Although there are local adaptations, since 1945 the system-wide sports mascot is the ram (borrego salvaje), traditionally embodied in a male bighorn sheep.

Residence halls

Some of the campuses offer residence halls inside or nearby the Institute. The halls are segregated by sex, forbid opposite-sex visits and require attendance to be taken daily at 10:00 p.m. in women's dormitories.[65]

Noted people

The Institute has graduated prominent and influential members in several areas, particularly among the Latin American business community. From December 2006 to January 2009 both the U.S. Secretary of Commerce and the Mexican Secretary of Economy (former Kelloggs' CEO Carlos Gutiérrez[66] and Gerardo Ruiz Mateos[67]) were Tech alumni. Other businesspeople include Cemex' CEO Lorenzo Zambrano,[68] FEMSA's CEO José Antonio Fernández Carbajal,[69] Grupo Salinas' CEO Ricardo Salinas Pliego[70] and Casa Cuervo's CEO Juan Beckman.[71]
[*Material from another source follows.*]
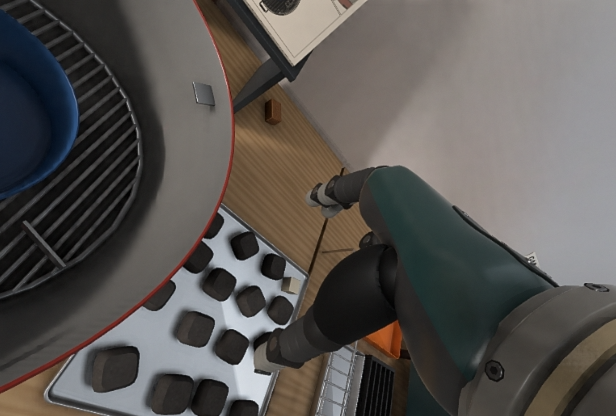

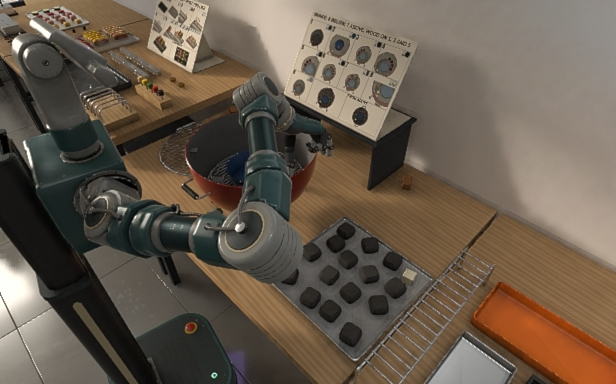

In science and technology, Alexander Balankin, former lecturer at the Mexico City Campus,[72] has received the 2005 UNESCO Science Prize for his works on Fractal Mechanics; Ernesto Enkerlin received UNESCO's 2005 Sultan Qaboos Prize for Environmental Preservation for his involvement in sustainability[73] and two alumni have been members of the United States President's Information Technology Advisory Committee: Pedro Celis (Distinguished Engineer at Microsoft) and Héctor García Molina, former Director of Stanford University's Computer Science Department, 1999 ACM SIGMOD Innovations Award[74] and highest h-index in Computer Science.[75]

In politics, at least two late presidential candidates and democracy activists, Luis Donaldo Colosio and Manuel Clouthier, were former graduates and over a dozen Mexican governors and cabinet members have attended classes at the Tech, including former Secretary of Commerce and North American Free Trade Agreement (NAFTA) negotiator Herminio Blanco. In cultural affairs, Gabriel Zaid has distinguished himself as one of the leading Mexican intellectuals of the 20th Century and in sports Fernando Platas and Victor Estrada have both won Olympics medals, while former coach of Mexico's national football team, Miguel Mejía Barón, is in charge of the Football Department at Puebla.[76]

As for staff and faculty, at least three rectors or directors of different universities have been lecturers or members of the staff at the Tech: Victor Bravo Ahuja, former Director-General of the National Polytechnic Institute (IPN); former Secretary of Economy and Foreign Relations, Luis Ernesto Derbez at the University of the Americas, Puebla and Enrique Cabrero Mendoza at CIDE. In addition, current rector Rafael Rangel Sostmann is member of the External Advisory Council of the World Bank Institute.